GLP jumped back ahead for the year. Liquids and logistics MLPs dominate the top 5. Only 3 MLPs are down for the year, hopefully you didn’t own all three on 12/31.
Yield isn’t the best metric to evaluate MLPs, and it can be distorted by distribution coverage and broader interest rates, but its the most accessible and widely followed. Its been a while since we’ve looked at yields here, so thought we’d take a closer look after the MLP Index closed the week at a fresh all time high.
See below for MLP Index yield charts looking back at various historical periods. The MLP Index yield is currently 5.89%. First up is the longest time period, which makes the last 2 years look expensive, but not at all-time lows reached in 2007. Declining interest rates during most of this period and extremely low interest rates the last several years distort this picture.
The last five years, MLP Index averaged 7.39% yield, compared with the current 5.89% yield. After the initial recovery from the financial crisis, the MLP Index has traded between 7% and 6%, with anomalies above and below that range quickly corrected.
Early June, MLP Index yield hit 6.86%, the highest its been in the last 12 months. There was another spike up to 6.81% on 11/15/12, around distribution ex-dates. The last time MLP Index yield was above 7% was back in October 2011, and at no point in the last two years has the MLP Index yield been higher than 7.5%. Will MLPs ever yield that high again? History says yes, but if you have recently come to MLPs, you may think this chart of recent history is normal, because as Daniel Kahneman repeats in his book Thinking Fast and Slow: ”what you see is all there is”.
In February 2012, a little over a year ago, MLPs were yielding less than they are today (by 5 bps). The MLP Index has increased in price by 6% since then and produced 12% total return. Could that happen again the next 12 months? What conditions would be necessary for a repeat 12%+ return the next 12 months for the index? It would be hard to create a more benign broader stock market environment for MLPs than the last 12 months, with improving unemployment, crazy low interest rates and low grade crises / fears.

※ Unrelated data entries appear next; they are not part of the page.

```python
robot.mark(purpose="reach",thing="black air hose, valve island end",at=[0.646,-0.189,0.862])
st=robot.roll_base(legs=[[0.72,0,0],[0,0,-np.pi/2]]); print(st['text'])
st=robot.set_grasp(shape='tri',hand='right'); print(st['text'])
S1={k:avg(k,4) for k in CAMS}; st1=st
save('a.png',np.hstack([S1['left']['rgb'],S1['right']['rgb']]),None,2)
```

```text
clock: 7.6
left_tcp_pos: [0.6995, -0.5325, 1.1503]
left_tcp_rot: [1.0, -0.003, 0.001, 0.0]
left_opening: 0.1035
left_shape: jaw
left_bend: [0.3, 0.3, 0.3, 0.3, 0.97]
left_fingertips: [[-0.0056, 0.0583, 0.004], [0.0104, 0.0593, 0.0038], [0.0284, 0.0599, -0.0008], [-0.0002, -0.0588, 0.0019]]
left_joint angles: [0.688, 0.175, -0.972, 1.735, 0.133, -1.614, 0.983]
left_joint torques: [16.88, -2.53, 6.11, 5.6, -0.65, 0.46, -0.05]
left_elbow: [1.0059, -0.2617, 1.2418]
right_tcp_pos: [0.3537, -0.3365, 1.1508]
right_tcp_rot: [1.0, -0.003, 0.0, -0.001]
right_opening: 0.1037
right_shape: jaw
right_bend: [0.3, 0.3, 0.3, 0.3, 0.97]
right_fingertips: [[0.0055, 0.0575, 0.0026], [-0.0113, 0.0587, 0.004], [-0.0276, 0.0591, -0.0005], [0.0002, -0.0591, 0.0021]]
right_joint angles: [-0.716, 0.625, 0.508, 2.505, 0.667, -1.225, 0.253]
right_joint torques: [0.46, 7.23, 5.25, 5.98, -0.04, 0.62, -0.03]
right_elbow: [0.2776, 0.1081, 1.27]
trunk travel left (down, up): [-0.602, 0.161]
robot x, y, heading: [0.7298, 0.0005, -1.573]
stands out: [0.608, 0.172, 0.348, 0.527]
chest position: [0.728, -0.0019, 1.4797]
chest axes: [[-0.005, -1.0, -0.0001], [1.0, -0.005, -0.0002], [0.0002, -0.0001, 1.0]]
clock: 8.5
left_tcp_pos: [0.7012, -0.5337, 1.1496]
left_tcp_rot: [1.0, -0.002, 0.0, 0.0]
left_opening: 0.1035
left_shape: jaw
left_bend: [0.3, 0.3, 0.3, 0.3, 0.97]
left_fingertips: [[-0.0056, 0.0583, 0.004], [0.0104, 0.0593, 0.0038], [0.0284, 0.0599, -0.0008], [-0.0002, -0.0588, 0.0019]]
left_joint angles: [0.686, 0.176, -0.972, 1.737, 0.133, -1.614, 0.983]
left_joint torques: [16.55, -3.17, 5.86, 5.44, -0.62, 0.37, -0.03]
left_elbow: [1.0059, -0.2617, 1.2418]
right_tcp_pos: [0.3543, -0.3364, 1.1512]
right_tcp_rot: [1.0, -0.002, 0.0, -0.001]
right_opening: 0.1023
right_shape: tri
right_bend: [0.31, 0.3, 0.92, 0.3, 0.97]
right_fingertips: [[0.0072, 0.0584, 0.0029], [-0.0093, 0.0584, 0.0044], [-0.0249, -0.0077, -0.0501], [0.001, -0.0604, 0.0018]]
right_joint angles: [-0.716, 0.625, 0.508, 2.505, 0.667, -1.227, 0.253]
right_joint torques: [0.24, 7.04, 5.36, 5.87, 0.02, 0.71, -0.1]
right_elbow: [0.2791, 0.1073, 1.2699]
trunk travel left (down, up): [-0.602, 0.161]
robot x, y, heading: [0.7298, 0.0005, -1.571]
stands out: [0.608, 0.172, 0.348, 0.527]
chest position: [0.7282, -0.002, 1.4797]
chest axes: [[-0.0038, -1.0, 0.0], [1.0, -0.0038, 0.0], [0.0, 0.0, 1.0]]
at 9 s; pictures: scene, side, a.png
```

Commodity prices have been anything but benign the last 12 months, so maybe you hang your hat on a turnaround in NGL / natural gas prices that drives more activity and volumes. But with the structural imbalances in those products and with oil production continuing to ramp, NGLs and crude oil may lag and weigh on MLPs. Natural gas has already made a substantial recovery. If those prices hold, the natural gas picture the rest of this year will be much better than it was last year, but still far away from making dormant basins economic again.
So, what’s the bull case for MLPs from here? Any bull case has to be heavily reliant on increased yield appetite, new money flowing into the sector from new sources (pension funds, late adopting individuals, etc). Something you hear when MLPs are at historically high valuations: maybe we’re at the inflection point whereby MLPs get repriced with lower yields like REITs. I don’t think that’s happening, and I would at least wait until the MLP Index broke its all time low yield of 5.37% before starting to believe it.
Maybe your MLP bull case involves MLPs growing distributions more rapidly than the 7% that the MLP Index implied distribution grew in the last 12 months? Seems pretty unlikely. Proceed with caution, at the very least wait a week or two for MLP equity offerings to get rolling again before putting fresh money to work in broad MLP instruments (there remain individual MLPs that are likely to outperform the sector).
News of the (MLP) World
I was genuinely surprised there weren’t more equity deals this week besides the one from WPZ. I’m still expecting the floodgates to open at some point soon. Also, fyi, its Spring Break across Texas this week, so MLP execuives and senior bankers (just the ones that like to spend time with their families, smaller subset) may be taking this week off. Also, it happens to be SXSW week here in Austin. I haven’t ventured into town to check it out (As evidenced by my Saturday night posting). Maybe I will next week just so I can send out a post from the SXSW scene like so many podcasts and movies do.
- Williams Partners (WPZ) prices public offering of 11.25mm common units at $49.14/unit, and announces 3.0mm unit private placement to Williams Companies, raising $679mm in combined net proceeds (press release)
- WPZ prices 11.25mm common unit offering at $49.14/unit, raising $552.8mm in gross proceeds
- WPZ concurrently sold 3.0mm common units directly to Williams (WMB) at per unit price equal to public offering price, net of underwriting discount, or $47.66/unit
- Net proceeds of the offering to be used to repay borrowings
- Public portion priced overnight at 2.79% discount to prior close
- El Paso Pipeline (EPB) entered into equity distribution agreement to issue up to $500mm in common units at the market (filing)
M&A / Growth Projects
- Exterran Partners (EXLP) announces acquisition of customer contracts relating to the operation of ~259,000 horsepower of compressor units for $174mm from Exterran Holdings, Inc. (press release)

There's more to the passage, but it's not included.